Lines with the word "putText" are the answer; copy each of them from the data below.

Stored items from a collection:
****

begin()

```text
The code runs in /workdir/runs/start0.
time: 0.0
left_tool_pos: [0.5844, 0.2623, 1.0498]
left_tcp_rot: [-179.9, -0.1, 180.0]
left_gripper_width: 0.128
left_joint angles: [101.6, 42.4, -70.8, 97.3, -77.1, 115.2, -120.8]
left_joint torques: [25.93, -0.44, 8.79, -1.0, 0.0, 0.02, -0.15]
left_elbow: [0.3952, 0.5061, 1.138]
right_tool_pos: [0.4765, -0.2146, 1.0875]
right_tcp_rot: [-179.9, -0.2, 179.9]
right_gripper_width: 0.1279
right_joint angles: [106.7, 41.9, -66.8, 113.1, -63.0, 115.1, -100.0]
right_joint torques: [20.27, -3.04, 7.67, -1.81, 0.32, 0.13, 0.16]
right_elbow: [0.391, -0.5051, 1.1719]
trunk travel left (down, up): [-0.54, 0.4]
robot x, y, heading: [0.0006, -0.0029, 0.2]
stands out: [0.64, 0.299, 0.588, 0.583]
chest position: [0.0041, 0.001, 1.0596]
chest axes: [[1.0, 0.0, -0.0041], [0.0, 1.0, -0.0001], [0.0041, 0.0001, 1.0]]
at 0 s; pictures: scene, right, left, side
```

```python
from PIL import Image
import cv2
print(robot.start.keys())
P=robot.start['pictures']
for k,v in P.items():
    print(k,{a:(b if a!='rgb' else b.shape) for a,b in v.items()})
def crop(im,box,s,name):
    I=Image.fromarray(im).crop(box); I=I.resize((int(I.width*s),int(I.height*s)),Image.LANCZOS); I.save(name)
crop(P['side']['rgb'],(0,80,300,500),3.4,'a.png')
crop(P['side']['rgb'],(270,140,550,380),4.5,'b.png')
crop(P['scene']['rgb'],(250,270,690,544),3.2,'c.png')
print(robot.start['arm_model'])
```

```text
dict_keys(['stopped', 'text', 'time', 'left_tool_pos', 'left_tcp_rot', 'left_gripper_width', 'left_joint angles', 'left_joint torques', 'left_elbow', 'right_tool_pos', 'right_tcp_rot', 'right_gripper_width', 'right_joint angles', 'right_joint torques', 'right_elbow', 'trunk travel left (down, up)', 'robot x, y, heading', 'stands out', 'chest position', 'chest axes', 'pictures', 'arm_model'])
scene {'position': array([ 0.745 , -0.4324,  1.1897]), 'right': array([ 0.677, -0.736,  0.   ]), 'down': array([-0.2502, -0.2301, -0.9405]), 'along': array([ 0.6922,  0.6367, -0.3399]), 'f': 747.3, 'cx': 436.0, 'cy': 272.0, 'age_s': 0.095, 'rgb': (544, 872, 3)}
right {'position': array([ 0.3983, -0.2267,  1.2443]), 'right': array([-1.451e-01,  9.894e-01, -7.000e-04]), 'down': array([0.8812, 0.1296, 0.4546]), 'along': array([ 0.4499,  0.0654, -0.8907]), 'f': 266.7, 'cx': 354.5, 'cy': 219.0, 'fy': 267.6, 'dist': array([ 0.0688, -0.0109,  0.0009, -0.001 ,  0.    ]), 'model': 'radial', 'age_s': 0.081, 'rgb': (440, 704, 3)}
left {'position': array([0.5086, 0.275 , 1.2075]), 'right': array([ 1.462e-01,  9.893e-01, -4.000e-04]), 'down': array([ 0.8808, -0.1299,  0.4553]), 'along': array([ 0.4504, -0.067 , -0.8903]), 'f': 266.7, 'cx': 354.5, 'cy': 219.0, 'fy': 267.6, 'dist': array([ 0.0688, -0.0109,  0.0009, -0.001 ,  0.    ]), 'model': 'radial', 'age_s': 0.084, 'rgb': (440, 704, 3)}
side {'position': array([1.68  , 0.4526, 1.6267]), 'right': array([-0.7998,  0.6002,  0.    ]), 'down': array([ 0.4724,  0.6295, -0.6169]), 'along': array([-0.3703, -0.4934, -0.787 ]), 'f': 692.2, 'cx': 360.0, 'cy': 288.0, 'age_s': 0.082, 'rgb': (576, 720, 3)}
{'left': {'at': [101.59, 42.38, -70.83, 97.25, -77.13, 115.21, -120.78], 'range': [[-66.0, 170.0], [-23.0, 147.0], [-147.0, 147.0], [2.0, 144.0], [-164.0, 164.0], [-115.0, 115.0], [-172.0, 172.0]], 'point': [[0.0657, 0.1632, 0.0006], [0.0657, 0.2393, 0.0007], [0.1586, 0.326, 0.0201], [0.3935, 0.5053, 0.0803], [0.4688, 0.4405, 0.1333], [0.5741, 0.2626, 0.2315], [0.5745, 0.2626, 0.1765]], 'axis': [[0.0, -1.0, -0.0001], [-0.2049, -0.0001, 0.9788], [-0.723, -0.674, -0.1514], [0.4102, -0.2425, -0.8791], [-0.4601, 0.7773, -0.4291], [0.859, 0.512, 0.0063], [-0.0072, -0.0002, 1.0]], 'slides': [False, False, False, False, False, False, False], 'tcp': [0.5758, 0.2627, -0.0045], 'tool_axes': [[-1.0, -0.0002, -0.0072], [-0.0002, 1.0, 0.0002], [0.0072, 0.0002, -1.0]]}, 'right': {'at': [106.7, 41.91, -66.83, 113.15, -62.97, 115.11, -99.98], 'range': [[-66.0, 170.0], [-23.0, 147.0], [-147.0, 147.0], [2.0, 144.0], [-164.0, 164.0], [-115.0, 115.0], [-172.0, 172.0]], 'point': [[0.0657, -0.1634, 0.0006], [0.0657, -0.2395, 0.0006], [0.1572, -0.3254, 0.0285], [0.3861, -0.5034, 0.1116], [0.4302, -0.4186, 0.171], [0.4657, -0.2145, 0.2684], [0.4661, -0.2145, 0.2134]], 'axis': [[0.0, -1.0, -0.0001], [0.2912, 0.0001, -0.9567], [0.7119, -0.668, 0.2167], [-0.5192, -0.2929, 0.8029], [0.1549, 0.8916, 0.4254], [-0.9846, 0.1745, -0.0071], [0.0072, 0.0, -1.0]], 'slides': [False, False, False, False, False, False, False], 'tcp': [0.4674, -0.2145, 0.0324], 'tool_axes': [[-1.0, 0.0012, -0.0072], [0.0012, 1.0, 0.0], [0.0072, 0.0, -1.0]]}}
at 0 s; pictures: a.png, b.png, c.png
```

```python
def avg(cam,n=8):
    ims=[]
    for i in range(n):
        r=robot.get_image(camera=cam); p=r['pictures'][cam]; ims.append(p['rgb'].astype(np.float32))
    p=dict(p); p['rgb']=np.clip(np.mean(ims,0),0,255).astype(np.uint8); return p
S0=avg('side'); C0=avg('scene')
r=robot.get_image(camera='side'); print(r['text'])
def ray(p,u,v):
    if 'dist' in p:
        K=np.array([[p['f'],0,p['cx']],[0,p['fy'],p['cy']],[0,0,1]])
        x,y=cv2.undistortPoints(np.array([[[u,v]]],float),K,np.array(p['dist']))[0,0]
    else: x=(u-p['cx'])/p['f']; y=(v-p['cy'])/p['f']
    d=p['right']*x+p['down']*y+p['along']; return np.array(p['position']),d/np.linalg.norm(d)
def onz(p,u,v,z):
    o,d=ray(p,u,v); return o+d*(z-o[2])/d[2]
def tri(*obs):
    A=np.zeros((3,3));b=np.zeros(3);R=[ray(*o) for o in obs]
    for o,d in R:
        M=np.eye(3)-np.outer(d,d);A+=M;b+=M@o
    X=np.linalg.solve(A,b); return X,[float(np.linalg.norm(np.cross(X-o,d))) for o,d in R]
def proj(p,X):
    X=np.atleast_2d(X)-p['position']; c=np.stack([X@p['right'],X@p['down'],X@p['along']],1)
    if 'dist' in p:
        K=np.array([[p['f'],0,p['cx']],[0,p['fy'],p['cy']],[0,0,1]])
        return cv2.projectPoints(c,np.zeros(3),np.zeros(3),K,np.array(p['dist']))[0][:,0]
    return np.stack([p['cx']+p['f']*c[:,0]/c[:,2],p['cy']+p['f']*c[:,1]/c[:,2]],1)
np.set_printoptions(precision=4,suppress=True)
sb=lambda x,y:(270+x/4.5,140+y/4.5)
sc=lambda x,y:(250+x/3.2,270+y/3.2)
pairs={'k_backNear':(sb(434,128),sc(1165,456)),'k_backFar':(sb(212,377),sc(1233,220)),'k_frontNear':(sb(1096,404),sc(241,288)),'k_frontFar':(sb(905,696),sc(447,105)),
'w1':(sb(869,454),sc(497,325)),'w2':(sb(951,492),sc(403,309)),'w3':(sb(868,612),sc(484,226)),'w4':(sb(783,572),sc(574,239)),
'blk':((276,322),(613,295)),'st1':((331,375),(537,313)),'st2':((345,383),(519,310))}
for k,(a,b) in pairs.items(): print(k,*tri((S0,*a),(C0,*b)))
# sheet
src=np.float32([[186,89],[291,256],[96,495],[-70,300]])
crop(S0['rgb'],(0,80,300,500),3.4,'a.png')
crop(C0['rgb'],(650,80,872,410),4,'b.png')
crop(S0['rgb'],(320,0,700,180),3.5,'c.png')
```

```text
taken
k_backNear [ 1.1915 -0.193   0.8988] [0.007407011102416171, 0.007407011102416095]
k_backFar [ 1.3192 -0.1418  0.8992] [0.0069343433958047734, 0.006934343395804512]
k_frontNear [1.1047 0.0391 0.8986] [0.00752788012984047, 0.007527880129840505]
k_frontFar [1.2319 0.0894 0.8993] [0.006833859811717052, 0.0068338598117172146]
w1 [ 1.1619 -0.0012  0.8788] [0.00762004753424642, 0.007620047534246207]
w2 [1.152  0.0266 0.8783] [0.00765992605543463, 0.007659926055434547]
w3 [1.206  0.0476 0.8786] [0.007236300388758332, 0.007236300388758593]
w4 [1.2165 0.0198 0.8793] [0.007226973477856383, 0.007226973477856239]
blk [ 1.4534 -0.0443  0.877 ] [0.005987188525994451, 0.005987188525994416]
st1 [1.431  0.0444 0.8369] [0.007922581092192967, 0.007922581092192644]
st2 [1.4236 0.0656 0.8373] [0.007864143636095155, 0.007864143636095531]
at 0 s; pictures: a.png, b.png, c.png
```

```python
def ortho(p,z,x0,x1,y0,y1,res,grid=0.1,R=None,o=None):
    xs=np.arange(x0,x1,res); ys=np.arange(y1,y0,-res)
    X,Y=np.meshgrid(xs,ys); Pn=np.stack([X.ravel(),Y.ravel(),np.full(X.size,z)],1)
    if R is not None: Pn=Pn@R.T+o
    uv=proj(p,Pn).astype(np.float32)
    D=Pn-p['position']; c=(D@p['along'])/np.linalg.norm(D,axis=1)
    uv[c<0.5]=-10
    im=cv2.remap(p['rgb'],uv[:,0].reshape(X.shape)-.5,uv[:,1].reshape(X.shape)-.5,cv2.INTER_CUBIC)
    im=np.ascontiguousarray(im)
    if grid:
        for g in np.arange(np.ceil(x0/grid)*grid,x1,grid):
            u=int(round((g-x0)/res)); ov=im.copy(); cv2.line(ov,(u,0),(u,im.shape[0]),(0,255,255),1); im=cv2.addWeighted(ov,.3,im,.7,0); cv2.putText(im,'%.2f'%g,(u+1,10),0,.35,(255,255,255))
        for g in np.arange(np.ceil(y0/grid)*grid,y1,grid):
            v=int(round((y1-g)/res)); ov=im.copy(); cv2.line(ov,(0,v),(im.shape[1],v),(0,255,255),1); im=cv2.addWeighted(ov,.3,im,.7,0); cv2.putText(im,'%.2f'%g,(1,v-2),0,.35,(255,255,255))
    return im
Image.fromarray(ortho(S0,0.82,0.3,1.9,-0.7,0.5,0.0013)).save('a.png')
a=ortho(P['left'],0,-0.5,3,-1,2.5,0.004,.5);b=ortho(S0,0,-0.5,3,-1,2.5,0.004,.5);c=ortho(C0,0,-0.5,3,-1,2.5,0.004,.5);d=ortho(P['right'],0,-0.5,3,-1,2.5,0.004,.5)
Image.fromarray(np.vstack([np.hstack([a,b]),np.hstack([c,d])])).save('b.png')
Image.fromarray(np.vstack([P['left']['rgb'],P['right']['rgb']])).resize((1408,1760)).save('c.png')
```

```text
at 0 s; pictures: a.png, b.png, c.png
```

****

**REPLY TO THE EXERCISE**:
            u=int(round((g-x0)/res)); ov=im.copy(); cv2.line(ov,(u,0),(u,im.shape[0]),(0,255,255),1); im=cv2.addWeighted(ov,.3,im,.7,0); cv2.putText(im,'%.2f'%g,(u+1,10),0,.35,(255,255,255))
            v=int(round((y1-g)/res)); ov=im.copy(); cv2.line(ov,(0,v),(im.shape[1],v),(0,255,255),1); im=cv2.addWeighted(ov,.3,im,.7,0); cv2.putText(im,'%.2f'%g,(1,v-2),0,.35,(255,255,255))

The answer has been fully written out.